- Bel Tel managing editor says ruling ‘could have serious consequences for news-gathering’
- Ruling would mean ‘many of the raw images from the Troubles would never have been seen’
- Decision could see PCC‘s ‘case law’-driven process scrapped
Belfast Telegraph managing editor Paul Connolly said he has a ‘profound disagreement’with the PCC over its controversial decision to uphold a recent complaint against the Northern Echo.
Earlier this month the PCC found that a photograph of a man treated by emergency services following a glider crash was an intrusion to grief, despite the fact it was handed to the paper by the local search and rescue team.
Last week the Echo’s editor Peter Barron described it as a ‘controversial’and ‘questionable ruling’that had major implications for news organisations when it comes to reporting breaking stories.
Connolly, who is also the Telegraph’s readers’ editor, has sided with Barron and warned of the potentially “severe” implications of the ruling.
He said: ‘Unless challenged or superseded in some way, it could have serious consequences for news-gathering and, therefore, for the promotion of an open society.’
‘Amazingly, in my opinion, the commission sided with the complainant,” he added. “Clause 5 (intrusion into grief or shock) exists to protect grieving families from harassment.

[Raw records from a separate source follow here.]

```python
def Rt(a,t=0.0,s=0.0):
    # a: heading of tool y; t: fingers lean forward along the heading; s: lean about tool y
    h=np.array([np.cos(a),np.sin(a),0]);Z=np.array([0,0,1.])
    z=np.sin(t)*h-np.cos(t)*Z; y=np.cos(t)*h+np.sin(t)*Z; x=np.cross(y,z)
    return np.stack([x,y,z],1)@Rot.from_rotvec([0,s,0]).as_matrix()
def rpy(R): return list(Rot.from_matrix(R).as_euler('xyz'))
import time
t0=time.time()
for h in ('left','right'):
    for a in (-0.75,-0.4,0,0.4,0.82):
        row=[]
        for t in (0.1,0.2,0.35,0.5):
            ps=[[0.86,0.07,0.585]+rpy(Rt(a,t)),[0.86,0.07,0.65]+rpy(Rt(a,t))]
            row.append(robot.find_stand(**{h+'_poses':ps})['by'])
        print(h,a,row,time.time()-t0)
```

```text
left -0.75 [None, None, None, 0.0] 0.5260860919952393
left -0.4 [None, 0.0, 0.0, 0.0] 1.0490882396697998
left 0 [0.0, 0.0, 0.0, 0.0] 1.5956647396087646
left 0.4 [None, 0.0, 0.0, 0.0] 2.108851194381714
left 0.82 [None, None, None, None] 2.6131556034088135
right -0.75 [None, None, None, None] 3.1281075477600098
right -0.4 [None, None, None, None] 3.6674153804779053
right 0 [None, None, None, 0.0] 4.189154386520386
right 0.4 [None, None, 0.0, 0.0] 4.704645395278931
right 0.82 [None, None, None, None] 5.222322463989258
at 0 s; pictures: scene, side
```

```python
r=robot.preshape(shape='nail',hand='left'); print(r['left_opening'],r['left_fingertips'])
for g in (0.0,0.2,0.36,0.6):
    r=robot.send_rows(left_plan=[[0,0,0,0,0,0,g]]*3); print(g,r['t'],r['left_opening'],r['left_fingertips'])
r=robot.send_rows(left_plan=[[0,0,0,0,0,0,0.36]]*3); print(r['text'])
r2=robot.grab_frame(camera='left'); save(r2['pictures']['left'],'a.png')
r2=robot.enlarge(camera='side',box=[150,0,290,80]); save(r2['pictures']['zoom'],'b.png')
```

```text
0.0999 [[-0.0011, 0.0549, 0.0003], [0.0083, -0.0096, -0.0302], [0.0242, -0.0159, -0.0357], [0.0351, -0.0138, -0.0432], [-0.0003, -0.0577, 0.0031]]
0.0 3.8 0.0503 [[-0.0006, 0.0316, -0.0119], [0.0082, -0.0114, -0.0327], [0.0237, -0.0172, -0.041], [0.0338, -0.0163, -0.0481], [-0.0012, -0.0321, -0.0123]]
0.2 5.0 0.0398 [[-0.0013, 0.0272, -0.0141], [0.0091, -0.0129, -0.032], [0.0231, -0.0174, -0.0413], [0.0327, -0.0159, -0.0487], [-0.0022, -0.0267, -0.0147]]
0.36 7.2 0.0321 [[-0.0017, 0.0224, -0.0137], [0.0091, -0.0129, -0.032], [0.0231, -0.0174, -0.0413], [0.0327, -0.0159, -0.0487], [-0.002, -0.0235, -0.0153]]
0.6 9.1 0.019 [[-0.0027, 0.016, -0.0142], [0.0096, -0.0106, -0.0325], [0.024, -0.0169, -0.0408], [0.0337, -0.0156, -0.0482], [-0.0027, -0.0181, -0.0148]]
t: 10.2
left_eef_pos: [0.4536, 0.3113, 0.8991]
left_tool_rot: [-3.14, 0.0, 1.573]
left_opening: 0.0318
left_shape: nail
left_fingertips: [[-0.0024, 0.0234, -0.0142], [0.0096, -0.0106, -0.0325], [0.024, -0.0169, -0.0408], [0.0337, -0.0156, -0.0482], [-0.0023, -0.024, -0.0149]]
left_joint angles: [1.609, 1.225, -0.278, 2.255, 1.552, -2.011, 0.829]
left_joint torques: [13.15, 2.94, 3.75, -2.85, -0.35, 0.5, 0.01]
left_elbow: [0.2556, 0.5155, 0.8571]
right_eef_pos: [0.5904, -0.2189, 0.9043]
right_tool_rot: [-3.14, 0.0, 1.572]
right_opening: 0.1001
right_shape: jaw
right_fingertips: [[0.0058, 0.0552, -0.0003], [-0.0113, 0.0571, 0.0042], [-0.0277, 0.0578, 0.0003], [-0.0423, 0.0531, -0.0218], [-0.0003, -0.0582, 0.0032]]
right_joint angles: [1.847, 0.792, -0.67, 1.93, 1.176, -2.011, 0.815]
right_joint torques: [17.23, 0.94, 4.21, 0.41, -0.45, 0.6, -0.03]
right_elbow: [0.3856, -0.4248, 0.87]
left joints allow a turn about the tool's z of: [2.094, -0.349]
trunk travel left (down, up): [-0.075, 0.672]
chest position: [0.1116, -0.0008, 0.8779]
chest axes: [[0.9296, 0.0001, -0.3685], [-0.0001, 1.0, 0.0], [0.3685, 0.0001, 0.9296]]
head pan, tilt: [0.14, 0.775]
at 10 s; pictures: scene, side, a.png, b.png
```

‘It exists to ensure reports about death and bereavement are published with sensitivity. And to prohibit gratuitous reporting. It does not exist to prohibit legitimate reporting of newsworthy events.’
Connolly also argued that while ‘crash-landing your glider into a field and having to receive medical treatment might lead to unwanted publicity’it was still a ‘legitimate and newsworthy event to record”.
The man’s wife said her husband had been left with significant injuries and the picture was ‘extremely intrusive’and had led to number of ‘distressing telephone calls from friends”.
But Connolly – writing in a Telegraph article headlined PCC is misguided in the case of the misguided pilot – continued: “The implications of this ruling could be severe. Many of the raw images from the Troubles would never have been seen: left locked in photographic vaults. The true face of a generation of violence and grief would have been left unexplored.
‘The same could apply to the aftermath of the 7/7 bombings and the 2011 summer riots, or daily news events like car crashes. Will archive material from newspaper libraries now be prohibited? I do hope the commissioners don’t feel so backed into a corner by recent events that firm judgment begins to get undermined.
‘In a somewhat ironical way, however, this inappropriate ruling may well hasten the day when the PCC’s ‘case law’-driven process is scrapped and replaced by a clear set of agreed guidelines.’